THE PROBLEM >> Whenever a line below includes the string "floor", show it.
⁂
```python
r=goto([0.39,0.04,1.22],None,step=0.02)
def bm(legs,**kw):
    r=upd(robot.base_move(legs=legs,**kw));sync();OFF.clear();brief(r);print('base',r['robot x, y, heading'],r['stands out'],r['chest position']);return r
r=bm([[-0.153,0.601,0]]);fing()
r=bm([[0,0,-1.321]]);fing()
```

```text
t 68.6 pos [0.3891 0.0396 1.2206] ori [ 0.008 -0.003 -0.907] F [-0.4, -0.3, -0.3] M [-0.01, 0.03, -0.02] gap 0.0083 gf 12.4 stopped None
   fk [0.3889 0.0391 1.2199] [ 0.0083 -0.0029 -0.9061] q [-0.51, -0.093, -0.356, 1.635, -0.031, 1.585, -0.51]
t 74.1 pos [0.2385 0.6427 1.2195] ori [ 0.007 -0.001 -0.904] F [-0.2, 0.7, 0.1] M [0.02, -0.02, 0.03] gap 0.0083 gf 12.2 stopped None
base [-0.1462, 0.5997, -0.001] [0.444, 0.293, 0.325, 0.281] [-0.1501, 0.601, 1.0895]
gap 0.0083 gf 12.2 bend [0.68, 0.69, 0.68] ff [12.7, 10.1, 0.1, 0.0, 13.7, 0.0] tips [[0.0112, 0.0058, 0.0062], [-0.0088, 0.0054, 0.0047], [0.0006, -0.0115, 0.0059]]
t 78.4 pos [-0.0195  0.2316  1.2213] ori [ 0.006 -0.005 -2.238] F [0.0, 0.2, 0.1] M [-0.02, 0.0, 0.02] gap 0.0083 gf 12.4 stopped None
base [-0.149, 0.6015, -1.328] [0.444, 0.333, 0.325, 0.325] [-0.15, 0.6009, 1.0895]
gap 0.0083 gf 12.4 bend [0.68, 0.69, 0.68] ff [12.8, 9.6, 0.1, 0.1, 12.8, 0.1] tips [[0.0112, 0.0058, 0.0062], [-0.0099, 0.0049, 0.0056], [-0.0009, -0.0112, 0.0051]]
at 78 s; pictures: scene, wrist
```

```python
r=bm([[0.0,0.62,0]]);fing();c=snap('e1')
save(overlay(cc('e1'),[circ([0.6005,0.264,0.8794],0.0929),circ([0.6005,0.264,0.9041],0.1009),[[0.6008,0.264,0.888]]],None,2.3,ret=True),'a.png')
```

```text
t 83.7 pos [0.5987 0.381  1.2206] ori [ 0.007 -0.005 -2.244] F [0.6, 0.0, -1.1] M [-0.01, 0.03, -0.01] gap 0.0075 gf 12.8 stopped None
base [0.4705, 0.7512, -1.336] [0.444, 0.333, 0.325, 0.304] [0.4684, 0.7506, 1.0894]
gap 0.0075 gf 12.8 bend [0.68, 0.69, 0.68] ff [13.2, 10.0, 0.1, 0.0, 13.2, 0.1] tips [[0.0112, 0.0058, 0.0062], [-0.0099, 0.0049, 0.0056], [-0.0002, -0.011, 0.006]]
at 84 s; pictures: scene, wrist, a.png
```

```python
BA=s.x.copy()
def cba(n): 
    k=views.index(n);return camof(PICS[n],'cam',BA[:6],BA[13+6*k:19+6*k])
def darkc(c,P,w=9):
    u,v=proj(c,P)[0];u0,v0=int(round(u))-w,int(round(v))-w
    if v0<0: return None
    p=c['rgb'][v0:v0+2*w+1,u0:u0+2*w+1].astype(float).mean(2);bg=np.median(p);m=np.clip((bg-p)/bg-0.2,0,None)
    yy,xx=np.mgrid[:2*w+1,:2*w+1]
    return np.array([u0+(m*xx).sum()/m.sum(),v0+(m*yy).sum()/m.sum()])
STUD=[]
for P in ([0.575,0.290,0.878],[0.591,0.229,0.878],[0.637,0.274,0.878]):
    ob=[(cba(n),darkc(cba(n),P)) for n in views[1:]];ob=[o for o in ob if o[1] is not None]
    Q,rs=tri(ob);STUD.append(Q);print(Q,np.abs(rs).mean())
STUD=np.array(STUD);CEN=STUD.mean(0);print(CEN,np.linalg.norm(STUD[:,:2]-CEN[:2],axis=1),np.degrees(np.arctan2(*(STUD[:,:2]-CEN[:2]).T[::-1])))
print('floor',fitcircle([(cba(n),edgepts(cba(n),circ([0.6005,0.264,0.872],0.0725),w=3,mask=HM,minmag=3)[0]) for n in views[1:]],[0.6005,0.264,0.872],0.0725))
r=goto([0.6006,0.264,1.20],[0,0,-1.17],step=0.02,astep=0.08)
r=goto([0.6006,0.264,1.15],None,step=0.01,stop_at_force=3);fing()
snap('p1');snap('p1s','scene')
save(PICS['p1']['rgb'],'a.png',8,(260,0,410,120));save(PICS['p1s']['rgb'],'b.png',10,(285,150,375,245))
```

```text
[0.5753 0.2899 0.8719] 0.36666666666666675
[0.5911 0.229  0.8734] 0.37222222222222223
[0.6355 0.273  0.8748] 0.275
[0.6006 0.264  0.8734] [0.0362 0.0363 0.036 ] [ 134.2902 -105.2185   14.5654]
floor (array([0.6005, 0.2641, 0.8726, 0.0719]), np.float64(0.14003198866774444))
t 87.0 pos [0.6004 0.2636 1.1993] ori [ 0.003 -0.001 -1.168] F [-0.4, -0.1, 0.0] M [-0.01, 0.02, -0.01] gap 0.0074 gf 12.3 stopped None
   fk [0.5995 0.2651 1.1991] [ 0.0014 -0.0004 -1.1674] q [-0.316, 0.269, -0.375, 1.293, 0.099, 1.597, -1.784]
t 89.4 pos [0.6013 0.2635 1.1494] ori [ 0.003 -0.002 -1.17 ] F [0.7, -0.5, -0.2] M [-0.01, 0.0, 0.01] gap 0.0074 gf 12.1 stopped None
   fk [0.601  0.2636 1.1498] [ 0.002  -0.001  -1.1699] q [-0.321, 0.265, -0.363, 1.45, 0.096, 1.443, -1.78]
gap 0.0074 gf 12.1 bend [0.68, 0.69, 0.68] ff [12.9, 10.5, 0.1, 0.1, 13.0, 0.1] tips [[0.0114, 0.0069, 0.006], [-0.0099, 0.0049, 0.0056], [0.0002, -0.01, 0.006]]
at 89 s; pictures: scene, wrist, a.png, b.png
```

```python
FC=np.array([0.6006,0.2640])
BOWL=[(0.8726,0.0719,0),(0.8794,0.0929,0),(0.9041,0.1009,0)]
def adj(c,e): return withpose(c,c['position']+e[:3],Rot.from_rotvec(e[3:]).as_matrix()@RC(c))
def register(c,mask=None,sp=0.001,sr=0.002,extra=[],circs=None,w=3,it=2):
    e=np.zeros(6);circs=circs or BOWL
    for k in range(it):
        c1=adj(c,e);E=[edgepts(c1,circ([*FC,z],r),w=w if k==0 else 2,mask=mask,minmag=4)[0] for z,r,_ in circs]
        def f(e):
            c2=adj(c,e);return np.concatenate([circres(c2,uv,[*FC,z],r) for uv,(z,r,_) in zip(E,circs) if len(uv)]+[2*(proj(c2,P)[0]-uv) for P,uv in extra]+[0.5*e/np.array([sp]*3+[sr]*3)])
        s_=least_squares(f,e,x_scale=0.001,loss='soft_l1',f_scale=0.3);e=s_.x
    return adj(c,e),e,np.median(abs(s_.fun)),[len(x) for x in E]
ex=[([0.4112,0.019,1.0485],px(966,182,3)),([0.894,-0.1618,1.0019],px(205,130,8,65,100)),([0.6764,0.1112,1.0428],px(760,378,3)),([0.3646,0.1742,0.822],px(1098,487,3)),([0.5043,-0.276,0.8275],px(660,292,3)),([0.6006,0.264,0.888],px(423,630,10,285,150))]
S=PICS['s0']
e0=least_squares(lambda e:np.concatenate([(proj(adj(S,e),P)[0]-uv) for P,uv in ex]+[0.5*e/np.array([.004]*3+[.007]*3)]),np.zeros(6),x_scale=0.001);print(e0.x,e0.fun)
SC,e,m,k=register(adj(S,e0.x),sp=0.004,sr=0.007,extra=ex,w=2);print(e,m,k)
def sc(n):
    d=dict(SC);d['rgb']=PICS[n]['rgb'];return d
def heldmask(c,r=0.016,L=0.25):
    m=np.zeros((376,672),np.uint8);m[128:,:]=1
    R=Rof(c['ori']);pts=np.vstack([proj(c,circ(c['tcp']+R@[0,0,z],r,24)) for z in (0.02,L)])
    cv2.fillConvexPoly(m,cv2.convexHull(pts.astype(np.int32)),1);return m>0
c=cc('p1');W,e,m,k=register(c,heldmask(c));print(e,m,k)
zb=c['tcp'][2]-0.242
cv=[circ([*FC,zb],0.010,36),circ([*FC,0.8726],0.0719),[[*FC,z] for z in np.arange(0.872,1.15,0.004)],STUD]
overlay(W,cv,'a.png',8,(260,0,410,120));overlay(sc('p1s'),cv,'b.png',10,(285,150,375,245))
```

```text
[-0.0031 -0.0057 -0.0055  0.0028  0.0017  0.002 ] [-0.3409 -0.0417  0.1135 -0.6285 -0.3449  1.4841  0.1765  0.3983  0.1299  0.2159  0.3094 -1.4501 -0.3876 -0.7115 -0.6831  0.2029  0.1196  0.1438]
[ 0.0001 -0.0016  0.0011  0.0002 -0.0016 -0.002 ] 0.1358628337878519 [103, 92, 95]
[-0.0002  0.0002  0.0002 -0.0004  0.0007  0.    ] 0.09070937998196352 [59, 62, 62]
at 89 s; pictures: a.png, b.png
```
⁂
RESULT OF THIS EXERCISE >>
print('floor',fitcircle([(cba(n),edgepts(cba(n),circ([0.6005,0.264,0.872],0.0725),w=3,mask=HM,minmag=3)[0]) for n in views[1:]],[0.6005,0.264,0.872],0.0725))
floor (array([0.6005, 0.2641, 0.8726, 0.0719]), np.float64(0.14003198866774444))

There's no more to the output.